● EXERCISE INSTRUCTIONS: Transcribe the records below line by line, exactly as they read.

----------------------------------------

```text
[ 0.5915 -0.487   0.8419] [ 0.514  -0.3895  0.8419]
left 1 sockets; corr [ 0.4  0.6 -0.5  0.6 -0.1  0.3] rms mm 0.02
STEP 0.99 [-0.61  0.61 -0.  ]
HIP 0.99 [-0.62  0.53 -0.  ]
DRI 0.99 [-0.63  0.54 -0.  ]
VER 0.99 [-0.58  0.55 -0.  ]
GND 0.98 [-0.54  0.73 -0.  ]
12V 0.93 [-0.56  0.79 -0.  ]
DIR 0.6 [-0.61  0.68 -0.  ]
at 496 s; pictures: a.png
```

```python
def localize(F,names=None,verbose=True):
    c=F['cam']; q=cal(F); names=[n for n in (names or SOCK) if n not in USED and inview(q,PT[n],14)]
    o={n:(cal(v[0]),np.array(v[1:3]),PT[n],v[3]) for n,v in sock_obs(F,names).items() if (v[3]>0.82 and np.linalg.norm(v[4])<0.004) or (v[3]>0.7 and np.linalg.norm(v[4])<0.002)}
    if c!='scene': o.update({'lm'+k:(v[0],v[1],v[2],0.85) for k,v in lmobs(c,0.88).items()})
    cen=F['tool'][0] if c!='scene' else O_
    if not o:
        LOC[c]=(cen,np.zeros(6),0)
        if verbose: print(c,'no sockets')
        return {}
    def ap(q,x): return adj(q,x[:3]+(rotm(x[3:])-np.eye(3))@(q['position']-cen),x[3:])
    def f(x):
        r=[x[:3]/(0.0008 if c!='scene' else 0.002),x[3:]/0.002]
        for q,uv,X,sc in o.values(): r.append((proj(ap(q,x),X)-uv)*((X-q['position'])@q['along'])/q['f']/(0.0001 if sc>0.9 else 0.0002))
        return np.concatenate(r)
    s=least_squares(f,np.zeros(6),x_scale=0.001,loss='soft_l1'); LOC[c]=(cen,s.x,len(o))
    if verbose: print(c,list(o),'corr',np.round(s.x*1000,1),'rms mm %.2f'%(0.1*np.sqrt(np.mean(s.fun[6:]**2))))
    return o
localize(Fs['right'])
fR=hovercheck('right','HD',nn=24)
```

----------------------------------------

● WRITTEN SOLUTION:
```text
[ 0.5915 -0.487   0.8419] [ 0.514  -0.3895  0.8419]
left 1 sockets; corr [ 0.4  0.6 -0.5  0.6 -0.1  0.3] rms mm 0.02
STEP 0.99 [-0.61  0.61 -0.  ]
HIP 0.99 [-0.62  0.53 -0.  ]
DRI 0.99 [-0.63  0.54 -0.  ]
VER 0.99 [-0.58  0.55 -0.  ]
GND 0.98 [-0.54  0.73 -0.  ]
12V 0.93 [-0.56  0.79 -0.  ]
DIR 0.6 [-0.61  0.68 -0.  ]
at 496 s; pictures: a.png
```

```python
def localize(F,names=None,verbose=True):
    c=F['cam']; q=cal(F); names=[n for n in (names or SOCK) if n not in USED and inview(q,PT[n],14)]
    o={n:(cal(v[0]),np.array(v[1:3]),PT[n],v[3]) for n,v in sock_obs(F,names).items() if (v[3]>0.82 and np.linalg.norm(v[4])<0.004) or (v[3]>0.7 and np.linalg.norm(v[4])<0.002)}
    if c!='scene': o.update({'lm'+k:(v[0],v[1],v[2],0.85) for k,v in lmobs(c,0.88).items()})
    cen=F['tool'][0] if c!='scene' else O_
    if not o:
        LOC[c]=(cen,np.zeros(6),0)
        if verbose: print(c,'no sockets')
        return {}
    def ap(q,x): return adj(q,x[:3]+(rotm(x[3:])-np.eye(3))@(q['position']-cen),x[3:])
    def f(x):
        r=[x[:3]/(0.0008 if c!='scene' else 0.002),x[3:]/0.002]
        for q,uv,X,sc in o.values(): r.append((proj(ap(q,x),X)-uv)*((X-q['position'])@q['along'])/q['f']/(0.0001 if sc>0.9 else 0.0002))
        return np.concatenate(r)
    s=least_squares(f,np.zeros(6),x_scale=0.001,loss='soft_l1'); LOC[c]=(cen,s.x,len(o))
    if verbose: print(c,list(o),'corr',np.round(s.x*1000,1),'rms mm %.2f'%(0.1*np.sqrt(np.mean(s.fun[6:]**2))))
    return o
localize(Fs['right'])
fR=hovercheck('right','HD',nn=24)
```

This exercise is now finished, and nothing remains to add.